Bunty Brannigan whirled around on the narrow London footpath and grinned at her old school friend Pippa, who was sneaking a quick cigarette in the doorway of the bookshop where she worked.

‘I thought you had stopped smoking, Pip.’

‘Hey. Lent is still a few months away and I need something to give up and it is not going to be my latest man crush, that’s for sure.’

Bunty snorted through her nose and dodged the pedestrians to step closer. ‘Who is tickling your fancy this time? The sales rep who slips you all of those free books? Or another hero from those hot erotica novels you keep trying to persuade me to read?’

Pippa shrugged and looked back longingly at the window display before replying with a slow sigh of frustrated lust. ‘They are nothing to me now compared to the lovely Luca.’

Bunty followed her gaze, gasped and stood frozen outside the bookshop. In an instant her shoulders slumped towards the pavement.

‘Oh, mozzarella balls!’

Bunty couldn’t help it. The words came tumbling out of her mouth before she could stop them.

The downside of ghost writing your cousin’s cookery books was that sometimes you had to see a collection of your precious recipes — the traditional Italian dishes you had slaved late into the night to perfect — with Luca Caruso’s face plastered all over the cover.

And there he was.

Leering at her from behind the hardback copies of what the huge cardboard placard declared to be the eagerly awaited latest cookbook from Italy’s hottest new television chef.

Luca Caruso. Her least favourite cousin from her Italian family.

‘He really is to die for,’ Pippa drooled, gazing up at the life-size colour poster of Luca that dominated the bookshop window. ‘If only we had dreamy Italians like that around here every day.’

Bunty stared up at the poster and dreamy was not the first word that came to mind at that moment.

The stylist had gone overboard this time and the Luca who smirked back at her was just too perfect, too smooth and way too arrogant and oily to be digestible.

Real chefs did not have manicures and dental veneers, and that self-satisfied pout made her want to grab the placard and tear it to shreds.

Why did he have to turn up today of all days? Her thirtieth birthday was supposed to be something to celebrate! But the more she looked at the picture, the more depressed she became.

Look at him!

She was precisely one month older than Luca and their lives could not be more different.

Luca was the celebrity chef with the entourage of slick image consultants that made sure he looked totally professional and in control no matter what TV chat show or magazine interview he gave, extolling his business success and how he had personally saved the Caruso food company with his passion for good cooking.

While she was the one who actually came up with all of those recipes.

What did she have to show for all her years of hard work? Bunty sniffed. Her image revolved around aching feet from standing all day and a collection of plain, easy-to-wash work clothes.

He looked fresh and enthusiastic while she was exhausted from running ragged just keeping her shop afloat.

Pippa would probably be stunned by the fact that she was even vaguely related to this cardboard cut-out. But on second thoughts it was probably best not to talk about the Carusos. It would only upset her and she already had enough on her plate for that kind of headache.

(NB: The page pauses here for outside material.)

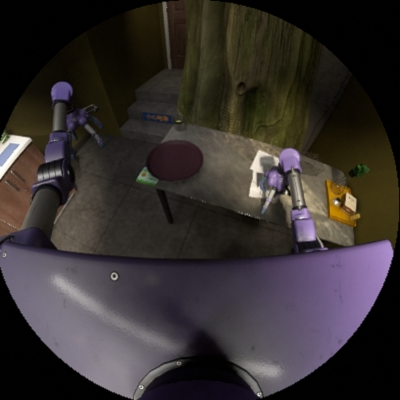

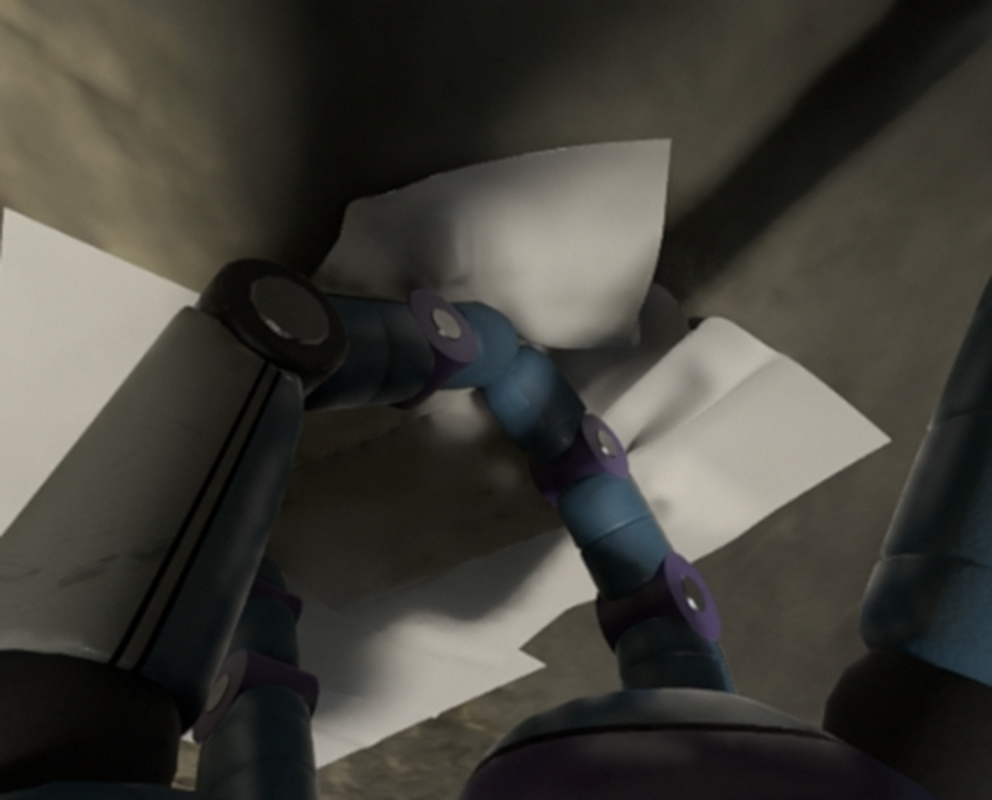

‘Mozzarella? Do you think so?’ Pippa tilted her head to one side, slid her black-rimmed spectacles down from the top of her head onto her nose and peered closer to the glass. ‘No. Not my Luca. Did you see him on Hot Chefs Italia last week? Talk about host with the most. Girls in the audience were drooling! Luca Caruso is now, officially, on my hunkalicious hotties list.’

‘Sorry. I missed that one,’ Bunty whispered and pressed her lips tight together. She would rather run down the high street wearing nothing but strategically placed sheets of pasta than waste her time watching her cousin Luca Caruso pretend to know the first thing about cooking. Which he didn’t.

Italy’s hottest chef? Fake, fake, fake, fake, and fake. If the bookshops only knew the truth about who was really writing those recipes they would run Luca out of town!

Luca was the only member of the famous Caruso pasta-making family who could not boil water without burning it. Which was so ridiculous it was not funny.

Shame that she had signed a contract swearing her to secrecy.

‘Are you here for the book signing tonight?’ Pippa asked, and then whispered, ‘Luca will be here. In person. Oh, I can hardly wait. Do you think he would notice me if I swooned?’

Bunty took a deep calming breath before replying in a sweet voice, ‘Sorry. Too busy at the moment. Lots to do before the birthday party tonight.’

‘Oh, what a shame. He could have given you a few tips. You being the Italian food expert around here. Well, don’t wear yourself out. The birthday girl has to be ready to have some fun on a Friday night.’

Luckily Bunty did not have to reply because a customer pushed open the stained-glass door to the bookshop and the doorbell called Pippa back to work. She gave Bunty a quick finger wave. ‘I’ll try and get over once Luca has finished signing all our stock. See you later!’

Give me a few tips? Bunty didn’t know whether to laugh or cry.

It was turning out to be one of those days.

First there was the letter from the local authority telling her that the new business rates on the deli were increasing from extortionate to legal robbery. Nice.

As if a one-woman food business could instantly magic up that kind of money. She had expected a price hike, but the amount they wanted made her brain spin.

And then there was the small matter that the second she had pressed the snooze button on her alarm clock that morning, it had struck her like a heavy weight that she was thirty years old.

Thirty! How could that be possible?

With one tick of the clock she had officially stopped being an up-and-coming chef in her twenties and was plunged into the hard reality that she was a thirty-year-old single woman who was still living above the family deli and, from the state of her bank balance, likely to stay there for a long time to come.

What had happened to the girl with the big dreams who had been so confident that she would have her own chain of Brannigans delicatessens specialising in luxury Italian ready meals by the time she was thirty?

The last thing she needed was a reminder the size of a window display that she was being held to ransom by her cousin Luca and her so-called family, who owned one of Italy’s largest food companies. Who apparently were in London for a book signing and had not even bothered to let her know. Typical.

Well, as far as she was concerned Luca and the whole tribe could stay where they belonged. Back in Italy. She didn’t need them and she certainly didn’t want to see them.

A cluster of elegantly dressed twenty-something girls with long glossy hair shuffled up next to Bunty and started giggling at the poster boy. Their expensive perfume drifted in her direction, just as the girl closest to Bunty stepped back a little and waved a hand in front of her as though wafting away a smell.

Bunty lifted her chin and sniffed. Hum. That was a mistake. She hadn’t even had time to change out of the kitchen-smelly work clothes she had been wearing for the past twelve hours.

‘Okay, yes, I have been chopping garlic most of the day.’ Bunty smiled across at her. ‘It’s not contagious.’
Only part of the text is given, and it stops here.